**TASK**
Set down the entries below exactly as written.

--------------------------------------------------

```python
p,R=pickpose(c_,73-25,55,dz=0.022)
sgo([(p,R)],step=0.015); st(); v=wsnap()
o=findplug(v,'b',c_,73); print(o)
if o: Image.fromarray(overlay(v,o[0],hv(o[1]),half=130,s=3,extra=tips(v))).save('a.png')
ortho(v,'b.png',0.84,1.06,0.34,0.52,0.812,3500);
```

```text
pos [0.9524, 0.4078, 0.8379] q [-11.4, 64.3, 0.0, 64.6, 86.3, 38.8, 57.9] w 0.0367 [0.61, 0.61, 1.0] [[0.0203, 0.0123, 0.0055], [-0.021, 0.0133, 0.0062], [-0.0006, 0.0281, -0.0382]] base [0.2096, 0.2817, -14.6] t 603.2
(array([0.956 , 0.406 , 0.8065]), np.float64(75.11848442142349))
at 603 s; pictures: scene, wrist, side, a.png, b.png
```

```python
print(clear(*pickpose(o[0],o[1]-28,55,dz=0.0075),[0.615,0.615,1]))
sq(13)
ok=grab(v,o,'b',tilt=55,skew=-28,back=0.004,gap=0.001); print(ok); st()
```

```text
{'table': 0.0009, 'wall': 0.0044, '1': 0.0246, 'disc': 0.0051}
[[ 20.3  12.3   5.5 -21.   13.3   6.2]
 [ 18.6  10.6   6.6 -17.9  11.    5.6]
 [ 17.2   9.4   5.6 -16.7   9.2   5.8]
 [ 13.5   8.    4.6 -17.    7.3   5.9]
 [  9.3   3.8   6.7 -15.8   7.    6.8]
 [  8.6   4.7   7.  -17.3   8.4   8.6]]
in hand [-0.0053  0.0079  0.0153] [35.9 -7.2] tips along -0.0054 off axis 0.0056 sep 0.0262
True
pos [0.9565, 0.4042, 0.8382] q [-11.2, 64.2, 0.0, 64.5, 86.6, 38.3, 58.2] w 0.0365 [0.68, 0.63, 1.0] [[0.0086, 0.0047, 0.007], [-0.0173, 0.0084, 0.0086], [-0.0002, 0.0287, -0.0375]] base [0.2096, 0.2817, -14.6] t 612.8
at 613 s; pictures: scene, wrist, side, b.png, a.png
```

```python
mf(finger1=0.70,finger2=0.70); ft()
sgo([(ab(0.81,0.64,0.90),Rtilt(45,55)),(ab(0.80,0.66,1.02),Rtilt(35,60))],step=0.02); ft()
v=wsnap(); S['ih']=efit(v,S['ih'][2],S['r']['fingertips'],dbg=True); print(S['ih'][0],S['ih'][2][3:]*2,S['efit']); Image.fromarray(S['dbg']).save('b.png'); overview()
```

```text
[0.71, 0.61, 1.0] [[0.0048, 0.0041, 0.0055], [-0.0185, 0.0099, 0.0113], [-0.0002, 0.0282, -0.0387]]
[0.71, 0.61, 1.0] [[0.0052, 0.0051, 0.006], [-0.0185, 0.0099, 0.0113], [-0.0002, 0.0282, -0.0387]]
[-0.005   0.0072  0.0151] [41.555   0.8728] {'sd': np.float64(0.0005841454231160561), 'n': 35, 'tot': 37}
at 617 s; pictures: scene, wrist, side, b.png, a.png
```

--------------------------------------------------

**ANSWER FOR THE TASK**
```python
p,R=pickpose(c_,73-25,55,dz=0.022)
sgo([(p,R)],step=0.015); st(); v=wsnap()
o=findplug(v,'b',c_,73); print(o)
if o: Image.fromarray(overlay(v,o[0],hv(o[1]),half=130,s=3,extra=tips(v))).save('a.png')
ortho(v,'b.png',0.84,1.06,0.34,0.52,0.812,3500);
```

```text
pos [0.9524, 0.4078, 0.8379] q [-11.4, 64.3, 0.0, 64.6, 86.3, 38.8, 57.9] w 0.0367 [0.61, 0.61, 1.0] [[0.0203, 0.0123, 0.0055], [-0.021, 0.0133, 0.0062], [-0.0006, 0.0281, -0.0382]] base [0.2096, 0.2817, -14.6] t 603.2
(array([0.956 , 0.406 , 0.8065]), np.float64(75.11848442142349))
at 603 s; pictures: scene, wrist, side, a.png, b.png
```

```python
print(clear(*pickpose(o[0],o[1]-28,55,dz=0.0075),[0.615,0.615,1]))
sq(13)
ok=grab(v,o,'b',tilt=55,skew=-28,back=0.004,gap=0.001); print(ok); st()
```

```text
{'table': 0.0009, 'wall': 0.0044, '1': 0.0246, 'disc': 0.0051}
[[ 20.3  12.3   5.5 -21.   13.3   6.2]
 [ 18.6  10.6   6.6 -17.9  11.    5.6]
 [ 17.2   9.4   5.6 -16.7   9.2   5.8]
 [ 13.5   8.    4.6 -17.    7.3   5.9]
 [  9.3   3.8   6.7 -15.8   7.    6.8]
 [  8.6   4.7   7.  -17.3   8.4   8.6]]
in hand [-0.0053  0.0079  0.0153] [35.9 -7.2] tips along -0.0054 off axis 0.0056 sep 0.0262
True
pos [0.9565, 0.4042, 0.8382] q [-11.2, 64.2, 0.0, 64.5, 86.6, 38.3, 58.2] w 0.0365 [0.68, 0.63, 1.0] [[0.0086, 0.0047, 0.007], [-0.0173, 0.0084, 0.0086], [-0.0002, 0.0287, -0.0375]] base [0.2096, 0.2817, -14.6] t 612.8
at 613 s; pictures: scene, wrist, side, b.png, a.png
```

```python
mf(finger1=0.70,finger2=0.70); ft()
sgo([(ab(0.81,0.64,0.90),Rtilt(45,55)),(ab(0.80,0.66,1.02),Rtilt(35,60))],step=0.02); ft()
v=wsnap(); S['ih']=efit(v,S['ih'][2],S['r']['fingertips'],dbg=True); print(S['ih'][0],S['ih'][2][3:]*2,S['efit']); Image.fromarray(S['dbg']).save('b.png'); overview()
```

```text
[0.71, 0.61, 1.0] [[0.0048, 0.0041, 0.0055], [-0.0185, 0.0099, 0.0113], [-0.0002, 0.0282, -0.0387]]
[0.71, 0.61, 1.0] [[0.0052, 0.0051, 0.006], [-0.0185, 0.0099, 0.0113], [-0.0002, 0.0282, -0.0387]]
[-0.005   0.0072  0.0151] [41.555   0.8728] {'sd': np.float64(0.0005841454231160561), 'n': 35, 'tot': 37}
at 617 s; pictures: scene, wrist, side, b.png, a.png
```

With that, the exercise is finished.